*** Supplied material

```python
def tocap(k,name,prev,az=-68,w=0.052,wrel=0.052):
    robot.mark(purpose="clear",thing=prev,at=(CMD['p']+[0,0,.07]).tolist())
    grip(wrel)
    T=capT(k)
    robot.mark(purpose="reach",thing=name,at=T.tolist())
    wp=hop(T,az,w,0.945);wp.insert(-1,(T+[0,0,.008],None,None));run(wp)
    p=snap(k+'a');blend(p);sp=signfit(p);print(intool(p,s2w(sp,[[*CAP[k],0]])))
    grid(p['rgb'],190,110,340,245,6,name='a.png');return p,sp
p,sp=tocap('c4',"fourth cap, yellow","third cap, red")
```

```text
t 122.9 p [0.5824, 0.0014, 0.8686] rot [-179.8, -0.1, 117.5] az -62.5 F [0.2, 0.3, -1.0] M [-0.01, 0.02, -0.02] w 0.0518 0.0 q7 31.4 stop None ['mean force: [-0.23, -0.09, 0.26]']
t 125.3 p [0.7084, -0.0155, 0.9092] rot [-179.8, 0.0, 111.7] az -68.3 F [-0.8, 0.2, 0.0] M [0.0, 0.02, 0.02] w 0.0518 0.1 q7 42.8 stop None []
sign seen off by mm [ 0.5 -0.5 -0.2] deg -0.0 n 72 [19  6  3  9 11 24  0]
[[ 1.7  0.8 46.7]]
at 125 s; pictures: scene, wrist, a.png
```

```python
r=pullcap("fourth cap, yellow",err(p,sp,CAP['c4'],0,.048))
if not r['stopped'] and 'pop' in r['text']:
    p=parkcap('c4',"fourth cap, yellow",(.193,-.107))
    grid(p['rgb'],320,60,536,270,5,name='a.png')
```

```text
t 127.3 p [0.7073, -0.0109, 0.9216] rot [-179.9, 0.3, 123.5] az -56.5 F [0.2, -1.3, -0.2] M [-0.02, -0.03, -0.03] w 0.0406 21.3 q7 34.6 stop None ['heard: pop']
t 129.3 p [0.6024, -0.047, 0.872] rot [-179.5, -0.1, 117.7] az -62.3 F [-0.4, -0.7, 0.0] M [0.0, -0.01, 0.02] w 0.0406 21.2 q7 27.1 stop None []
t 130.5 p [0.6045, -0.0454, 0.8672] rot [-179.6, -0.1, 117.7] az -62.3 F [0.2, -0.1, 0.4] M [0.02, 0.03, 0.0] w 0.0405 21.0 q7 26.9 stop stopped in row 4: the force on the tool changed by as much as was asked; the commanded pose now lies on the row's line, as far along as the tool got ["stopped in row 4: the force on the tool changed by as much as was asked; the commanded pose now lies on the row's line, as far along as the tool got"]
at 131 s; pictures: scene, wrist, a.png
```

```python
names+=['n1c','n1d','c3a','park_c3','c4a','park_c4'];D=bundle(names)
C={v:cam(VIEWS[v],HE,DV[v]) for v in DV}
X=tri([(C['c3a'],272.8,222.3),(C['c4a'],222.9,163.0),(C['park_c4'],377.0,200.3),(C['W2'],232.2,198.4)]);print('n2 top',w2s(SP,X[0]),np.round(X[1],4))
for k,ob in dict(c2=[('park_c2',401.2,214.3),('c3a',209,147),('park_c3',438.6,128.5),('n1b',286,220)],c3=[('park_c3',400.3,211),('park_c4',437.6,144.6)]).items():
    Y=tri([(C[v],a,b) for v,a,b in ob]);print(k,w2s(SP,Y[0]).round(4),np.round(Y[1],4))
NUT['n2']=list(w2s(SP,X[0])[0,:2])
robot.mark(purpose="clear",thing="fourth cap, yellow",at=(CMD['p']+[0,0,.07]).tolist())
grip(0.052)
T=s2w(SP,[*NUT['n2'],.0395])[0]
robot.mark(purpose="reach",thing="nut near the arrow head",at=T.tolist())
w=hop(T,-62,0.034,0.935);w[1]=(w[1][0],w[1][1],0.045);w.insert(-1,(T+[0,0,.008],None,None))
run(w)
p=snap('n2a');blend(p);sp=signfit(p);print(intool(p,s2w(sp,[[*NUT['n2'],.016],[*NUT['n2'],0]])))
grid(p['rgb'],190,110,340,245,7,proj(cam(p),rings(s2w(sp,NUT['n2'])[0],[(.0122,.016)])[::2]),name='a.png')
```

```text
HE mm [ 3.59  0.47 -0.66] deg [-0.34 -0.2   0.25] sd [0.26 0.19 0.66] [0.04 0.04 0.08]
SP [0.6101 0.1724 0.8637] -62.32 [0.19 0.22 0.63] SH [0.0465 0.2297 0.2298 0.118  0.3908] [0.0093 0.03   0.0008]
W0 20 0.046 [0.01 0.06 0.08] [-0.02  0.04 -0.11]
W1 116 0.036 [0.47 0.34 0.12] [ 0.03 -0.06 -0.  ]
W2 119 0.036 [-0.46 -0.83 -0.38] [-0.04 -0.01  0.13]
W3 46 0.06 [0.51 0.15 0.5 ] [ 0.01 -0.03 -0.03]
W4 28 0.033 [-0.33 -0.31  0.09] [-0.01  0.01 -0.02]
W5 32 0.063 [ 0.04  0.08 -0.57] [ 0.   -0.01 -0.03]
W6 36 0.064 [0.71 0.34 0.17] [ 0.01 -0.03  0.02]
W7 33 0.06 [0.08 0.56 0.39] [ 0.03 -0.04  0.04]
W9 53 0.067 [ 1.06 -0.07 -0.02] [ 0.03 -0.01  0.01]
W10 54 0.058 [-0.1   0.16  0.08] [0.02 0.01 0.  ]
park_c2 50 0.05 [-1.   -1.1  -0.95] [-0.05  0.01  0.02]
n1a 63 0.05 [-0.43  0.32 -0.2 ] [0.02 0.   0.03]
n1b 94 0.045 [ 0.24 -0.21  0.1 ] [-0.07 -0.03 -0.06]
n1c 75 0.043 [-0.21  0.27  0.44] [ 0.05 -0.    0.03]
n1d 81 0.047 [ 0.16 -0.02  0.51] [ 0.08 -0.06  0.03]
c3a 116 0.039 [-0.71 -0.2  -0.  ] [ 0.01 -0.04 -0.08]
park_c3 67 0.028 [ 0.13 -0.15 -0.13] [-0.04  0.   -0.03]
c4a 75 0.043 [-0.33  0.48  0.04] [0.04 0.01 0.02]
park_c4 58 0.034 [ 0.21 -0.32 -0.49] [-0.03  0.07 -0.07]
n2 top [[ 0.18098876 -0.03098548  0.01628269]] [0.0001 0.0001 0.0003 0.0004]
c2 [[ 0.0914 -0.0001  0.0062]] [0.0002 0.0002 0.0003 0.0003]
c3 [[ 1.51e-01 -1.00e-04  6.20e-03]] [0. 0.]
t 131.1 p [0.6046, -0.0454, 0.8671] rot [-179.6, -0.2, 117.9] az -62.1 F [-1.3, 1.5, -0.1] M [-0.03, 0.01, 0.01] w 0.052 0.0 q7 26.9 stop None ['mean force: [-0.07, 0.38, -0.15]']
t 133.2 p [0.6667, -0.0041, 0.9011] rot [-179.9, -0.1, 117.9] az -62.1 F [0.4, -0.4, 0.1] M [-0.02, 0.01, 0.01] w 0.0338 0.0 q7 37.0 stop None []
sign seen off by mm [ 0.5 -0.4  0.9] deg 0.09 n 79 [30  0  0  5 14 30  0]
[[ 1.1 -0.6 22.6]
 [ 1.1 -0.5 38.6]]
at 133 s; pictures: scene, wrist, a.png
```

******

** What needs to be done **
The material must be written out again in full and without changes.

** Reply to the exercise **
```python
def tocap(k,name,prev,az=-68,w=0.052,wrel=0.052):
    robot.mark(purpose="clear",thing=prev,at=(CMD['p']+[0,0,.07]).tolist())
    grip(wrel)
    T=capT(k)
    robot.mark(purpose="reach",thing=name,at=T.tolist())
    wp=hop(T,az,w,0.945);wp.insert(-1,(T+[0,0,.008],None,None));run(wp)
    p=snap(k+'a');blend(p);sp=signfit(p);print(intool(p,s2w(sp,[[*CAP[k],0]])))
    grid(p['rgb'],190,110,340,245,6,name='a.png');return p,sp
p,sp=tocap('c4',"fourth cap, yellow","third cap, red")
```

```text
t 122.9 p [0.5824, 0.0014, 0.8686] rot [-179.8, -0.1, 117.5] az -62.5 F [0.2, 0.3, -1.0] M [-0.01, 0.02, -0.02] w 0.0518 0.0 q7 31.4 stop None ['mean force: [-0.23, -0.09, 0.26]']
t 125.3 p [0.7084, -0.0155, 0.9092] rot [-179.8, 0.0, 111.7] az -68.3 F [-0.8, 0.2, 0.0] M [0.0, 0.02, 0.02] w 0.0518 0.1 q7 42.8 stop None []
sign seen off by mm [ 0.5 -0.5 -0.2] deg -0.0 n 72 [19  6  3  9 11 24  0]
[[ 1.7  0.8 46.7]]
at 125 s; pictures: scene, wrist, a.png
```

```python
r=pullcap("fourth cap, yellow",err(p,sp,CAP['c4'],0,.048))
if not r['stopped'] and 'pop' in r['text']:
    p=parkcap('c4',"fourth cap, yellow",(.193,-.107))
    grid(p['rgb'],320,60,536,270,5,name='a.png')
```

```text
t 127.3 p [0.7073, -0.0109, 0.9216] rot [-179.9, 0.3, 123.5] az -56.5 F [0.2, -1.3, -0.2] M [-0.02, -0.03, -0.03] w 0.0406 21.3 q7 34.6 stop None ['heard: pop']
t 129.3 p [0.6024, -0.047, 0.872] rot [-179.5, -0.1, 117.7] az -62.3 F [-0.4, -0.7, 0.0] M [0.0, -0.01, 0.02] w 0.0406 21.2 q7 27.1 stop None []
t 130.5 p [0.6045, -0.0454, 0.8672] rot [-179.6, -0.1, 117.7] az -62.3 F [0.2, -0.1, 0.4] M [0.02, 0.03, 0.0] w 0.0405 21.0 q7 26.9 stop stopped in row 4: the force on the tool changed by as much as was asked; the commanded pose now lies on the row's line, as far along as the tool got ["stopped in row 4: the force on the tool changed by as much as was asked; the commanded pose now lies on the row's line, as far along as the tool got"]
at 131 s; pictures: scene, wrist, a.png
```

```python
names+=['n1c','n1d','c3a','park_c3','c4a','park_c4'];D=bundle(names)
C={v:cam(VIEWS[v],HE,DV[v]) for v in DV}
X=tri([(C['c3a'],272.8,222.3),(C['c4a'],222.9,163.0),(C['park_c4'],377.0,200.3),(C['W2'],232.2,198.4)]);print('n2 top',w2s(SP,X[0]),np.round(X[1],4))
for k,ob in dict(c2=[('park_c2',401.2,214.3),('c3a',209,147),('park_c3',438.6,128.5),('n1b',286,220)],c3=[('park_c3',400.3,211),('park_c4',437.6,144.6)]).items():
    Y=tri([(C[v],a,b) for v,a,b in ob]);print(k,w2s(SP,Y[0]).round(4),np.round(Y[1],4))
NUT['n2']=list(w2s(SP,X[0])[0,:2])
robot.mark(purpose="clear",thing="fourth cap, yellow",at=(CMD['p']+[0,0,.07]).tolist())
grip(0.052)
T=s2w(SP,[*NUT['n2'],.0395])[0]
robot.mark(purpose="reach",thing="nut near the arrow head",at=T.tolist())
w=hop(T,-62,0.034,0.935);w[1]=(w[1][0],w[1][1],0.045);w.insert(-1,(T+[0,0,.008],None,None))
run(w)
p=snap('n2a');blend(p);sp=signfit(p);print(intool(p,s2w(sp,[[*NUT['n2'],.016],[*NUT['n2'],0]])))
grid(p['rgb'],190,110,340,245,7,proj(cam(p),rings(s2w(sp,NUT['n2'])[0],[(.0122,.016)])[::2]),name='a.png')
```

```text
HE mm [ 3.59  0.47 -0.66] deg [-0.34 -0.2   0.25] sd [0.26 0.19 0.66] [0.04 0.04 0.08]
SP [0.6101 0.1724 0.8637] -62.32 [0.19 0.22 0.63] SH [0.0465 0.2297 0.2298 0.118  0.3908] [0.0093 0.03   0.0008]
W0 20 0.046 [0.01 0.06 0.08] [-0.02  0.04 -0.11]
W1 116 0.036 [0.47 0.34 0.12] [ 0.03 -0.06 -0.  ]
W2 119 0.036 [-0.46 -0.83 -0.38] [-0.04 -0.01  0.13]
W3 46 0.06 [0.51 0.15 0.5 ] [ 0.01 -0.03 -0.03]
W4 28 0.033 [-0.33 -0.31  0.09] [-0.01  0.01 -0.02]
W5 32 0.063 [ 0.04  0.08 -0.57] [ 0.   -0.01 -0.03]
W6 36 0.064 [0.71 0.34 0.17] [ 0.01 -0.03  0.02]
W7 33 0.06 [0.08 0.56 0.39] [ 0.03 -0.04  0.04]
W9 53 0.067 [ 1.06 -0.07 -0.02] [ 0.03 -0.01  0.01]
W10 54 0.058 [-0.1   0.16  0.08] [0.02 0.01 0.  ]
park_c2 50 0.05 [-1.   -1.1  -0.95] [-0.05  0.01  0.02]
n1a 63 0.05 [-0.43  0.32 -0.2 ] [0.02 0.   0.03]
n1b 94 0.045 [ 0.24 -0.21  0.1 ] [-0.07 -0.03 -0.06]
n1c 75 0.043 [-0.21  0.27  0.44] [ 0.05 -0.    0.03]
n1d 81 0.047 [ 0.16 -0.02  0.51] [ 0.08 -0.06  0.03]
c3a 116 0.039 [-0.71 -0.2  -0.  ] [ 0.01 -0.04 -0.08]
park_c3 67 0.028 [ 0.13 -0.15 -0.13] [-0.04  0.   -0.03]
c4a 75 0.043 [-0.33  0.48  0.04] [0.04 0.01 0.02]
park_c4 58 0.034 [ 0.21 -0.32 -0.49] [-0.03  0.07 -0.07]
n2 top [[ 0.18098876 -0.03098548  0.01628269]] [0.0001 0.0001 0.0003 0.0004]
c2 [[ 0.0914 -0.0001  0.0062]] [0.0002 0.0002 0.0003 0.0003]
c3 [[ 1.51e-01 -1.00e-04  6.20e-03]] [0. 0.]
t 131.1 p [0.6046, -0.0454, 0.8671] rot [-179.6, -0.2, 117.9] az -62.1 F [-1.3, 1.5, -0.1] M [-0.03, 0.01, 0.01] w 0.052 0.0 q7 26.9 stop None ['mean force: [-0.07, 0.38, -0.15]']
t 133.2 p [0.6667, -0.0041, 0.9011] rot [-179.9, -0.1, 117.9] az -62.1 F [0.4, -0.4, 0.1] M [-0.02, 0.01, 0.01] w 0.0338 0.0 q7 37.0 stop None []
sign seen off by mm [ 0.5 -0.4  0.9] deg 0.09 n 79 [30  0  0  5 14 30  0]
[[ 1.1 -0.6 22.6]
 [ 1.1 -0.5 38.6]]
at 133 s; pictures: scene, wrist, a.png
```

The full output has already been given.